A transfer caused only by the sender entering the wrong account number, selecting the wrong saved beneficiary, or typing the wrong amount is an erroneous transaction.

This matters because the BSP’s specific AFASA temporary-holding framework does not apply to a transaction that is purely erroneous. Such cases remain governed by the BSP’s ordinary rules on erroneous electronic fund transfers, the parties’ account terms, and applicable civil law. (Bureau of the Treasury)

The sender should immediately report the mistake to the originating bank and provide:

  1. The sender’s name and contact information.
  2. The source account.
  3. The incorrect beneficiary account.
  4. The amount transferred.
  5. The transaction date and time.
  6. The transaction reference number.
  7. Screenshots or statements showing the transfer.

The originating and receiving institutions are expected to make reasonable efforts to recover the funds. Recovery is not always automatic, especially when the transfer was validly authenticated and the recipient has already withdrawn or moved the money. (Bureau of the Treasury)

Under Article 2154 of the Civil Code, a person who receives something that was not due and was delivered by mistake generally has an obligation to return it. This is known as solutio indebiti, or payment by mistake.

However, the recipient’s obligation to return mistaken money does not always give the bank an unlimited right to debit the account without following applicable rules, account terms, consent requirements, and fair procedures.

What to Do If You Sent the Disputed Transfer

  1. Contact your bank immediately. Use the bank’s official fraud hotline, branch, mobile-app reporting feature, or consumer-assistance channel. Fraud reporting channels should be accessible on a 24/7 basis.

  2. Ask for a case number. Keep the acknowledgment email, text message, chat transcript, or branch receiving copy.

  3. Clearly identify the problem. State whether the transfer was unauthorized, induced by a scam, sent to the wrong account, or made for a transaction that later became commercially disputed.
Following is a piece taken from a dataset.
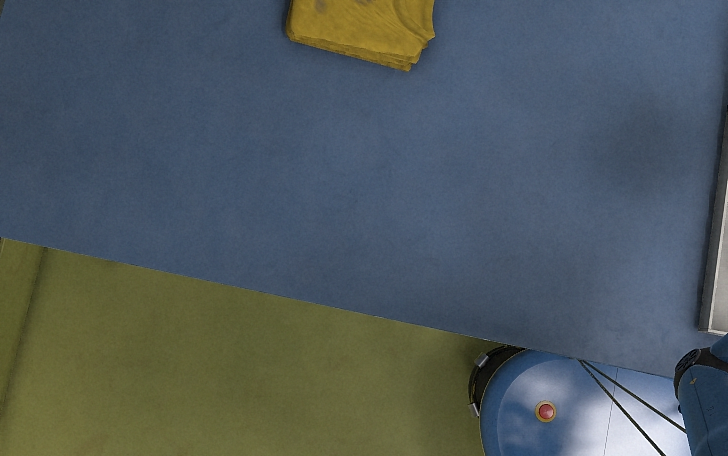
  4. Provide complete transaction details. Include the amount, date, time, receiving institution, beneficiary account, reference number, and screenshots.

  5. Secure your account. Change passwords, log out other devices, disable compromised cards or mobile access, and ask the bank whether new credentials or account replacement are necessary.

  6. Preserve evidence. Keep messages, call logs, advertisements, payment instructions, URLs, names, phone numbers, receipts, and account details. Do not delete the scammer’s messages even if they are upsetting or embarrassing.

  7. File a law-enforcement complaint when fraud is involved. The NBI Cybercrime Division’s complaint process may require a preliminary interview, sworn statements, identification, and supporting records. (National Bureau of Investigation)

Report as soon as possible. A bank can hold only money that remains traceable and available. Once funds have passed through several accounts or been converted into cash, cryptocurrency, goods, or remittances, recovery becomes substantially harder.

What to Do If Your Account Received the Transfer

  1. Do not withdraw or move the disputed amount. Moving it after receiving notice may create the appearance that you are concealing or dissipating disputed funds.

  2. Ask for the written basis of the restriction. Request the amount held, start date, expected deadline, case number, and whether the action is under AFASA, the account agreement, a security protocol, or a court order.

  3. Prepare a transaction narrative. Explain who sent the money, why it was sent, what you provided in return, and how you know the sender.

  4. Organize supporting documents chronologically. A short index helps the investigator understand invoices, conversations, delivery records, and contracts.

  5. Request early lifting. Do not merely ask when the hold will expire. Formally request release based on your evidence that the transaction was legitimate.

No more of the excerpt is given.